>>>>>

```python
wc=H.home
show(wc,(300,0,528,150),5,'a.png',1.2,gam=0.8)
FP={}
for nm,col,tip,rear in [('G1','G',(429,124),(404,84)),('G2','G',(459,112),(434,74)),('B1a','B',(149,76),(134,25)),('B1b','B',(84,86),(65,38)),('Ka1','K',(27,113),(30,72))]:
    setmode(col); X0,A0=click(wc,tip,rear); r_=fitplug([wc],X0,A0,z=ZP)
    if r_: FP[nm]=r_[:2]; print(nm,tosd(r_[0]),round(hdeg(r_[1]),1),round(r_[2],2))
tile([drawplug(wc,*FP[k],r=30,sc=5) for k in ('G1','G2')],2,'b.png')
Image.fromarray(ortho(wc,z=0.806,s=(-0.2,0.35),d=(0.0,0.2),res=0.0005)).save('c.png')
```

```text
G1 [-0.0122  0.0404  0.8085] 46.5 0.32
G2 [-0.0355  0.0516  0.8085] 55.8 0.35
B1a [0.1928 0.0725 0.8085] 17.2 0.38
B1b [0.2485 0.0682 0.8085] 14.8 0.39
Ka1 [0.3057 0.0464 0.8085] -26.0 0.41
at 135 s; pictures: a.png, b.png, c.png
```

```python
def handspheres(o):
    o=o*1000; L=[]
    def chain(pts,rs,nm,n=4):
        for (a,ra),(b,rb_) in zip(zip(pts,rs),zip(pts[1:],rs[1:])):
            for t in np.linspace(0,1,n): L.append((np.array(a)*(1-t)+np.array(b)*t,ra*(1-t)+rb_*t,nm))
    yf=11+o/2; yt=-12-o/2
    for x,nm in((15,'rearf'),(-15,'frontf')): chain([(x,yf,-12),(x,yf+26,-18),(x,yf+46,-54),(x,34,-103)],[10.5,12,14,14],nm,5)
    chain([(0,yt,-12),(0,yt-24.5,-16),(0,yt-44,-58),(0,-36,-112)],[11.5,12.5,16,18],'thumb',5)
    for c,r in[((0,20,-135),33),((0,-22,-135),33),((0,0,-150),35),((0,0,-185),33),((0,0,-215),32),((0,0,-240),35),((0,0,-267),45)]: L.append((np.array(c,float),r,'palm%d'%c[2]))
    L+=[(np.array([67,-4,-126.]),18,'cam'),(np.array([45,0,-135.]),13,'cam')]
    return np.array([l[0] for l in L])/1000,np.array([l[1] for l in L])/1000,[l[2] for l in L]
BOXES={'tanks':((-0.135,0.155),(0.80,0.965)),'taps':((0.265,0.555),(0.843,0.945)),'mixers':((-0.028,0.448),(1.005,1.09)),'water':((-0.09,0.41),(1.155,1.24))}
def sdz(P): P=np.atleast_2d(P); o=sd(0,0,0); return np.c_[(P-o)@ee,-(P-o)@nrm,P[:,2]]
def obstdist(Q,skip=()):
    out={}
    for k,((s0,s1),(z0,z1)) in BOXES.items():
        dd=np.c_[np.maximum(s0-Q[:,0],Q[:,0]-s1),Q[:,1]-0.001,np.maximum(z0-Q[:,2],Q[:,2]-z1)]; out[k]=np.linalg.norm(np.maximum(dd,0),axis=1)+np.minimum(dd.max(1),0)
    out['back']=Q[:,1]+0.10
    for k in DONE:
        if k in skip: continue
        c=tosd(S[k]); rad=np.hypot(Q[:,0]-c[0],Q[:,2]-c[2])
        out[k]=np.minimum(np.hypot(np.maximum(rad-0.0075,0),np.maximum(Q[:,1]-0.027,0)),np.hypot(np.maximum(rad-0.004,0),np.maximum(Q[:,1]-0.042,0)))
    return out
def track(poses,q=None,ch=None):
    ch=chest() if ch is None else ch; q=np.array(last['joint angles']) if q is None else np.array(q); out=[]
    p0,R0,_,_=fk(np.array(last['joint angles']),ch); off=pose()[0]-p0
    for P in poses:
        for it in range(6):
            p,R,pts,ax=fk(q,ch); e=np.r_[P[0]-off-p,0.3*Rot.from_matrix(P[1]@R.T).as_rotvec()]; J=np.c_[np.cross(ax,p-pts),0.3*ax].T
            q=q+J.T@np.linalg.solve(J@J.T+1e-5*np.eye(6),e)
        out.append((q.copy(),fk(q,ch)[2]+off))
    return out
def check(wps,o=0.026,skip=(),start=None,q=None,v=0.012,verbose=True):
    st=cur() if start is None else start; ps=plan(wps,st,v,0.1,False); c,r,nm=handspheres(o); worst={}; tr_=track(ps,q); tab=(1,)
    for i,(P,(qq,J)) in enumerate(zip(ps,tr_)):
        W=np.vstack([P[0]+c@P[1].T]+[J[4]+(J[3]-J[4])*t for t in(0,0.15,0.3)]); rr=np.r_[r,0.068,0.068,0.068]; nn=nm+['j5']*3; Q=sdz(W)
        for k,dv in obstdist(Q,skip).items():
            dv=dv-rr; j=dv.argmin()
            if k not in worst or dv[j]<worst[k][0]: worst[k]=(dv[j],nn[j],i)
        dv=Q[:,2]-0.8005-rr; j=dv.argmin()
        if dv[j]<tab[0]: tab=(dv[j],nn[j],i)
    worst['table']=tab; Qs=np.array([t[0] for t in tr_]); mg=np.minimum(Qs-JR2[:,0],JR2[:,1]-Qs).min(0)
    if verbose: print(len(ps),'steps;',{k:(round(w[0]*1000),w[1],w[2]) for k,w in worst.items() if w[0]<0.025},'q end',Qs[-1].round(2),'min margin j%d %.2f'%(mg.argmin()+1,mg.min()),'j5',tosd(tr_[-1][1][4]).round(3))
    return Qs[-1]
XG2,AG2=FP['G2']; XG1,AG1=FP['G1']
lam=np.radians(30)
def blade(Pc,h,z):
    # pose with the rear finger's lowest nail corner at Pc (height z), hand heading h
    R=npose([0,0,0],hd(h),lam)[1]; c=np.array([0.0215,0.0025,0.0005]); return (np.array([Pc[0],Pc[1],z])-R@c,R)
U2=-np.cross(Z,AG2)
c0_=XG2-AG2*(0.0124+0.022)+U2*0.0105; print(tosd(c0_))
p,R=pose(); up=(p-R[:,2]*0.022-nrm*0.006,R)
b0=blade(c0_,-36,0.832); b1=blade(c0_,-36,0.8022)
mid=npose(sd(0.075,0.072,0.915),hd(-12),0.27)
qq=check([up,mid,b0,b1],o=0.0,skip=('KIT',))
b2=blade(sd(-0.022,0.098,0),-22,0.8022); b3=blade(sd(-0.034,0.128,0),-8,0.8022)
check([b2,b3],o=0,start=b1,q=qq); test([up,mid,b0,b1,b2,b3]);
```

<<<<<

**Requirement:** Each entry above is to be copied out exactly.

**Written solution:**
```python
wc=H.home
show(wc,(300,0,528,150),5,'a.png',1.2,gam=0.8)
FP={}
for nm,col,tip,rear in [('G1','G',(429,124),(404,84)),('G2','G',(459,112),(434,74)),('B1a','B',(149,76),(134,25)),('B1b','B',(84,86),(65,38)),('Ka1','K',(27,113),(30,72))]:
    setmode(col); X0,A0=click(wc,tip,rear); r_=fitplug([wc],X0,A0,z=ZP)
    if r_: FP[nm]=r_[:2]; print(nm,tosd(r_[0]),round(hdeg(r_[1]),1),round(r_[2],2))
tile([drawplug(wc,*FP[k],r=30,sc=5) for k in ('G1','G2')],2,'b.png')
Image.fromarray(ortho(wc,z=0.806,s=(-0.2,0.35),d=(0.0,0.2),res=0.0005)).save('c.png')
```

```text
G1 [-0.0122  0.0404  0.8085] 46.5 0.32
G2 [-0.0355  0.0516  0.8085] 55.8 0.35
B1a [0.1928 0.0725 0.8085] 17.2 0.38
B1b [0.2485 0.0682 0.8085] 14.8 0.39
Ka1 [0.3057 0.0464 0.8085] -26.0 0.41
at 135 s; pictures: a.png, b.png, c.png
```

```python
def handspheres(o):
    o=o*1000; L=[]
    def chain(pts,rs,nm,n=4):
        for (a,ra),(b,rb_) in zip(zip(pts,rs),zip(pts[1:],rs[1:])):
            for t in np.linspace(0,1,n): L.append((np.array(a)*(1-t)+np.array(b)*t,ra*(1-t)+rb_*t,nm))
    yf=11+o/2; yt=-12-o/2
    for x,nm in((15,'rearf'),(-15,'frontf')): chain([(x,yf,-12),(x,yf+26,-18),(x,yf+46,-54),(x,34,-103)],[10.5,12,14,14],nm,5)
    chain([(0,yt,-12),(0,yt-24.5,-16),(0,yt-44,-58),(0,-36,-112)],[11.5,12.5,16,18],'thumb',5)
    for c,r in[((0,20,-135),33),((0,-22,-135),33),((0,0,-150),35),((0,0,-185),33),((0,0,-215),32),((0,0,-240),35),((0,0,-267),45)]: L.append((np.array(c,float),r,'palm%d'%c[2]))
    L+=[(np.array([67,-4,-126.]),18,'cam'),(np.array([45,0,-135.]),13,'cam')]
    return np.array([l[0] for l in L])/1000,np.array([l[1] for l in L])/1000,[l[2] for l in L]
BOXES={'tanks':((-0.135,0.155),(0.80,0.965)),'taps':((0.265,0.555),(0.843,0.945)),'mixers':((-0.028,0.448),(1.005,1.09)),'water':((-0.09,0.41),(1.155,1.24))}
def sdz(P): P=np.atleast_2d(P); o=sd(0,0,0); return np.c_[(P-o)@ee,-(P-o)@nrm,P[:,2]]
def obstdist(Q,skip=()):
    out={}
    for k,((s0,s1),(z0,z1)) in BOXES.items():
        dd=np.c_[np.maximum(s0-Q[:,0],Q[:,0]-s1),Q[:,1]-0.001,np.maximum(z0-Q[:,2],Q[:,2]-z1)]; out[k]=np.linalg.norm(np.maximum(dd,0),axis=1)+np.minimum(dd.max(1),0)
    out['back']=Q[:,1]+0.10
    for k in DONE:
        if k in skip: continue
        c=tosd(S[k]); rad=np.hypot(Q[:,0]-c[0],Q[:,2]-c[2])
        out[k]=np.minimum(np.hypot(np.maximum(rad-0.0075,0),np.maximum(Q[:,1]-0.027,0)),np.hypot(np.maximum(rad-0.004,0),np.maximum(Q[:,1]-0.042,0)))
    return out
def track(poses,q=None,ch=None):
    ch=chest() if ch is None else ch; q=np.array(last['joint angles']) if q is None else np.array(q); out=[]
    p0,R0,_,_=fk(np.array(last['joint angles']),ch); off=pose()[0]-p0
    for P in poses:
        for it in range(6):
            p,R,pts,ax=fk(q,ch); e=np.r_[P[0]-off-p,0.3*Rot.from_matrix(P[1]@R.T).as_rotvec()]; J=np.c_[np.cross(ax,p-pts),0.3*ax].T
            q=q+J.T@np.linalg.solve(J@J.T+1e-5*np.eye(6),e)
        out.append((q.copy(),fk(q,ch)[2]+off))
    return out
def check(wps,o=0.026,skip=(),start=None,q=None,v=0.012,verbose=True):
    st=cur() if start is None else start; ps=plan(wps,st,v,0.1,False); c,r,nm=handspheres(o); worst={}; tr_=track(ps,q); tab=(1,)
    for i,(P,(qq,J)) in enumerate(zip(ps,tr_)):
        W=np.vstack([P[0]+c@P[1].T]+[J[4]+(J[3]-J[4])*t for t in(0,0.15,0.3)]); rr=np.r_[r,0.068,0.068,0.068]; nn=nm+['j5']*3; Q=sdz(W)
        for k,dv in obstdist(Q,skip).items():
            dv=dv-rr; j=dv.argmin()
            if k not in worst or dv[j]<worst[k][0]: worst[k]=(dv[j],nn[j],i)
        dv=Q[:,2]-0.8005-rr; j=dv.argmin()
        if dv[j]<tab[0]: tab=(dv[j],nn[j],i)
    worst['table']=tab; Qs=np.array([t[0] for t in tr_]); mg=np.minimum(Qs-JR2[:,0],JR2[:,1]-Qs).min(0)
    if verbose: print(len(ps),'steps;',{k:(round(w[0]*1000),w[1],w[2]) for k,w in worst.items() if w[0]<0.025},'q end',Qs[-1].round(2),'min margin j%d %.2f'%(mg.argmin()+1,mg.min()),'j5',tosd(tr_[-1][1][4]).round(3))
    return Qs[-1]
XG2,AG2=FP['G2']; XG1,AG1=FP['G1']
lam=np.radians(30)
def blade(Pc,h,z):
    # pose with the rear finger's lowest nail corner at Pc (height z), hand heading h
    R=npose([0,0,0],hd(h),lam)[1]; c=np.array([0.0215,0.0025,0.0005]); return (np.array([Pc[0],Pc[1],z])-R@c,R)
U2=-np.cross(Z,AG2)
c0_=XG2-AG2*(0.0124+0.022)+U2*0.0105; print(tosd(c0_))
p,R=pose(); up=(p-R[:,2]*0.022-nrm*0.006,R)
b0=blade(c0_,-36,0.832); b1=blade(c0_,-36,0.8022)
mid=npose(sd(0.075,0.072,0.915),hd(-12),0.27)
qq=check([up,mid,b0,b1],o=0.0,skip=('KIT',))
b2=blade(sd(-0.022,0.098,0),-22,0.8022); b3=blade(sd(-0.034,0.128,0),-8,0.8022)
check([b2,b3],o=0,start=b1,q=qq); test([up,mid,b0,b1,b2,b3]);
```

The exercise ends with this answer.